Since the financial crisis, the UK has reformed its regulation of the financial system. One aspect has been the creation of the Financial Policy Committee (FPC). This has primary responsibility for identifying, monitoring and mitigating risks to financial stability, with the aim of ensuring that regulators take a holistic approach to safeguarding financial stability. UK banks have continued to build up capital resources since the financial crisis, more than doubling their risk-weighted capital ratios. At an aggregate level, these are now in line with the levels judged appropriate by the FPC for the UK banking system to withstand potential losses.
The Bank of England also conducts annual stress tests of the banking system to ensure that banks can withstand periods of severe stress.
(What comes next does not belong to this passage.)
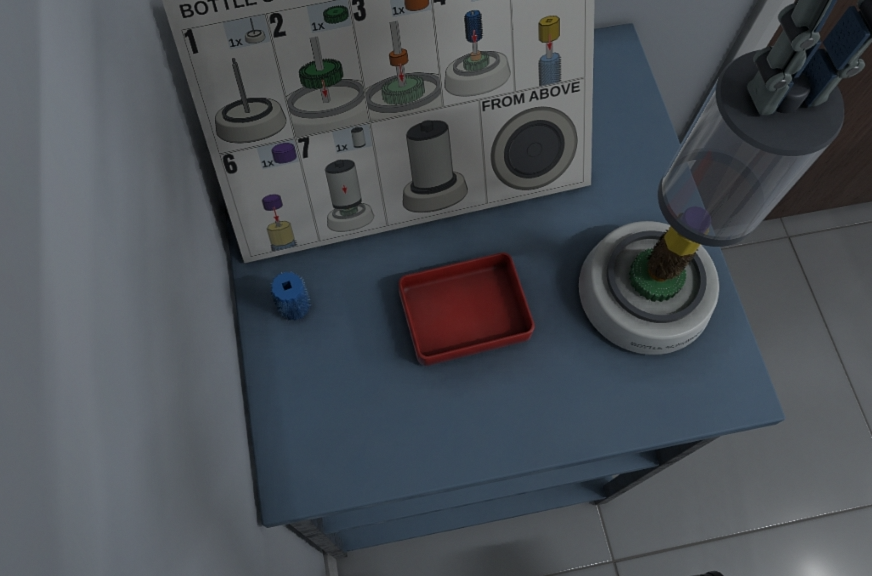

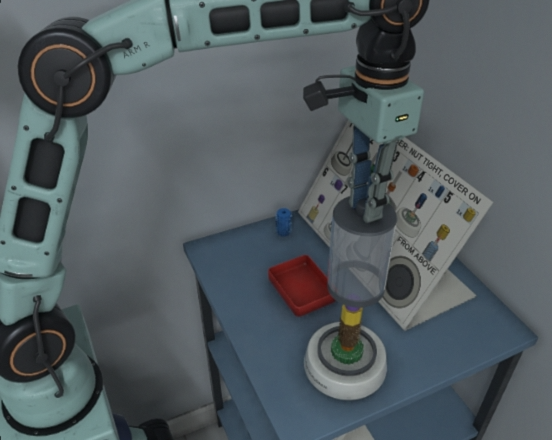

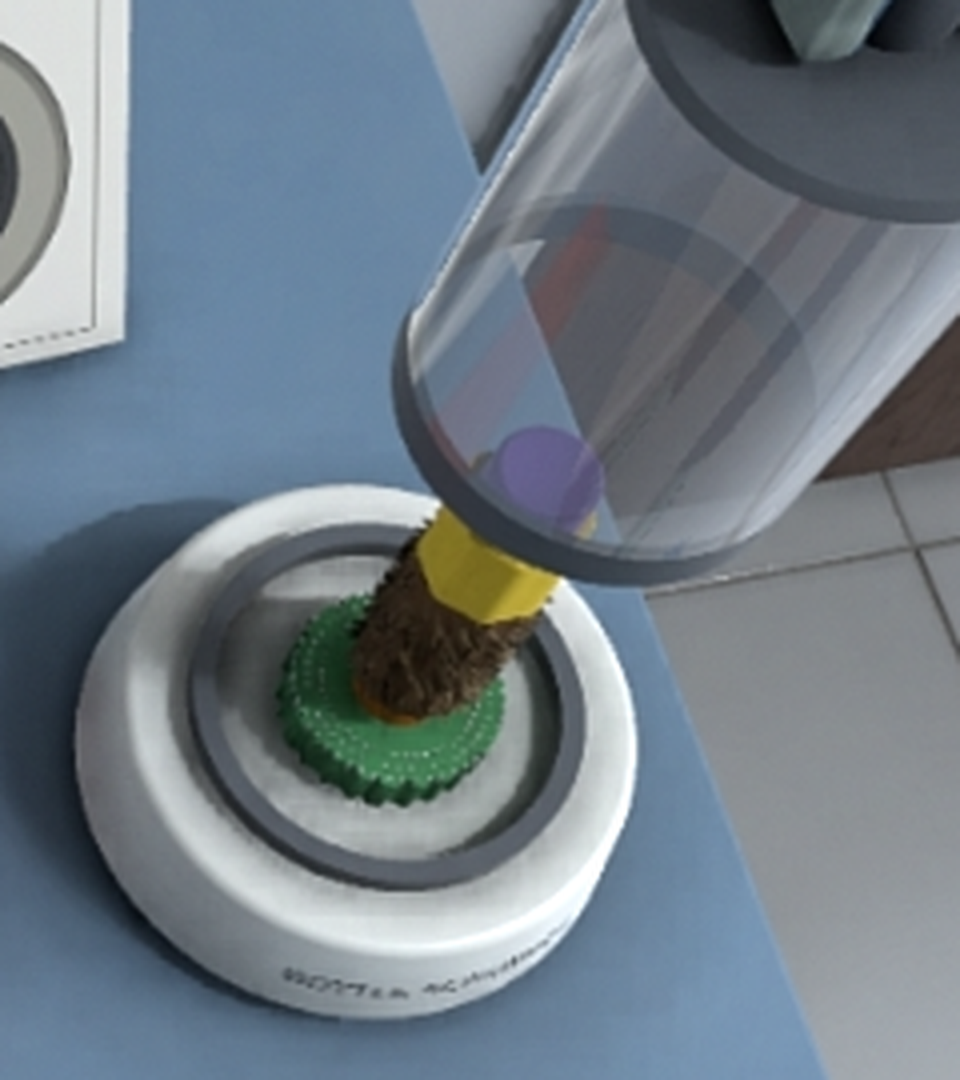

In 2016, the FPC judged that “the banking system is in aggregate capitalised to support the real economy in a severe, broad and synchronised stress scenario”.a This scenario included a severe, synchronised UK and global recession with associated shocks to financial market prices and an independent stress of misconduct costs. This year will be the first that the Bank also runs an ‘exploratory’ scenario to complement the annual cyclical scenario. The aim of the biennial exploratory scenario will be to probe the resilience of the system to risks that may not be neatly linked to the financial cycle.
The UK has carried out reforms aiming to ensure that, in the event that a bank does fail, it can be managed in a way that protects the wider economy and financial sector. Resolution is the process by which the authorities can intervene to manage the failure of a firm in a manner other than allowing it to fall into a disorderly insolvency. In particular, the UK has:
- Implemented a comprehensive bank resolution regime: The UK’s ‘special resolution regime’ provides the authorities with tools to manage the failure of financial sector firms. This includes powers for the Bank of England to ‘bail-in’ shareholders and creditors of failed banks. The bail-in tool can be used to absorb the losses of a failed firm and to recapitalise the firm using the firm’s own resources. In recent years, UK banks have issued substantial amounts of loss-absorbing debt instruments suitable for this purpose.
- Passed the Financial Services (Banking Reform) Act 2013: this requires the largest UK banks to separate core retail banking services from their investment banking activities by 2019 (known as ring-fencing). These reforms enable the resolution authority to resolve retail and investment banking activities separately if required, ensuring that core retail banking services can be treated separately from the large balance sheets that support investment banking activities.